Летом нынешнего, 1998-го, года мы втроем сошлись в Интерьерном театре у Беляка на дне рождения Вензеля, который по такому случаю временно прервал всегдашнее затворничество. Вензелю исполнялся пятьдесят один год. Интерьерный театр переживал не лучшие времена: выделив ему отдельной строкой в городском бюджете энную сумму в у. е., чиновники администрации не выдавали ни копейки, требуя половинного отката. Вензель, ранее неплохо зарабатывавший перепечаткой чужих научных работ, впал в полную нищету – вслед за своими клиентами из научного мира или за той частью их, которая не уселась за компьютер. У меня все было как всегда. Компания (были еще Лев Лурье и пара-тройка людей из беляковского театра) подобралась чисто мужская. Непьющий Беляк пил для себя много, пьющий Вензель – для себя мало, я – свою норму, от которой иной раз пьянею, а иной нет. Разговор зашел и о том, что же нас троих – нет, не связывает, вся прожитая жизнь нас связывает со взаимными обидами, претензиями и паузами в общении – объединяет.
В нашей троице у меня ироническая, но вместе с тем почтительная репутация «мудреца» – и ответа друзья ждали именно от меня. И я предложил его, изобразив нас троих анти-Китоврасами, то есть людьми, сознательно избегающими – во всех жизненных ситуациях – прямой, а значит, и кратчайшей дороги к цели. Не из хитроумия, а в силу некоего врожденного – и при всей нашей разности одинакового – психического изъяна. Во многом объясняемого презрением, которое вызывает у нас едва ли не любая цель, но к этому презрению не сводящегося.

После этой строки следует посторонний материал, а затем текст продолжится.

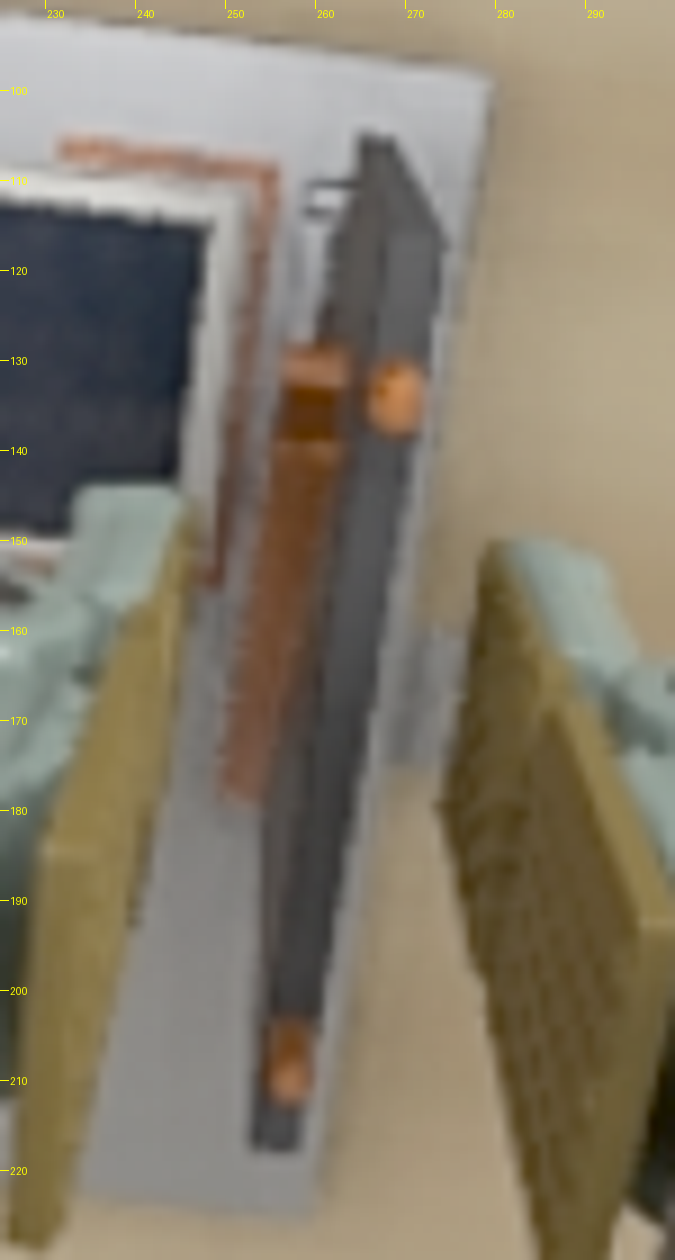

Как Чапаев – на картошке, я объяснил это на одном примере из юности именинника. Страдая от женского невнимания (или, вернее, от недостаточного, не стопроцентного женского внимания, какое вызывал, скажем, тот же Беляк; Вензель же нравился выборочно и ситуативно, хотя и умел цепко удерживать однажды ухваченное, пока это не надоедало ему самому), он разработал целую стратегию грядущих побед: не хватало ему, оказывается, магнитофона, чтобы соблазнять девиц, а когда появился магнитофон, стало не хватать отдельной комнаты (раньше родители и сестра уезжали хотя бы на лето). Особенно комична была потребность в магнитофоне – когда Вензелю удавалось заволочь к себе девицу, она (а чаще всего они оба) были уже в состоянии пьяной невменяемости.
Чтобы нравиться большему числу девиц, чем это имело место фактически, Вензелю следовало не напиваться до посинения ежевечерне, работать, чтобы иметь собственные деньги, декларировать какие-то цели – хотя бы призрачные поэтические (но на поэтов был тогда спрос). Однако этот – прямой и краткий – путь казался унылым и пошлым. А магнитофон – не пошло? А пьяную девку ночевать оставить и под утро к ней пристать – не пошло?..
Этот пример, пусть и имеющий реальную подоплеку, чисто по-чапаевски аллегоричен: то же самое происходило с нами тремя на всех уровнях и на любом поприще и «по литературе», и «по жизни» – отвергая, пусть и справедливо, одну пошлость, как самоочевидную, мы, на свой замысловатый лад, впадали в другую, ничуть не лучшую.
Скажем, со мною не раз и не два происходило следующее. Я разоблачал – сильных, могущественных, отвратительных, – я требовал справедливости. Справедливости не получал, зато обрастал поддакивающими приверженцами. А приглядевшись к ним, понимал, что они ничуть не лучше тех, против кого я боролся. А может быть, и хуже, потому что им хотелось стать точно такими же – но не как я, а как те, – вот только не получалось. И уже поняв это и нехотя смирившись, я в очередной раз осознавал и такое: мои, так сказать, поклонники любят меня вовсе не за то, что я отказываюсь воздавать почести сильным мира сего. Нет, они надеются добиться все тех же отвратительных почестей вместе со мной (а еще лучше – без меня, а уж совсем в идеальном случае – от меня). И тогда я с ними порывал, и рано или поздно объявлялись другие такие же, и все начиналось по новой.
По возвращении в Ленинград я обнаружил, что из литературного клуба «Дерзание» меня, естественно, исключили. Правда, это было какое-то странное исключение – неформальное или, наоборот, сугубо формальное: к Грудининой в кружок поэтов я по-прежнему ходил, но «в списках не значился» и Адмиральскому на глаза старался не попадаться. Аж до самой весны, когда выиграл городской «турнир юных поэтов» (правда, на равных все с тем же Гурвичем). Беляк уже отходил от стихов, вовсю занимаясь театром, а Вензель окопался на Малой Садовой и сидел там безвылазно.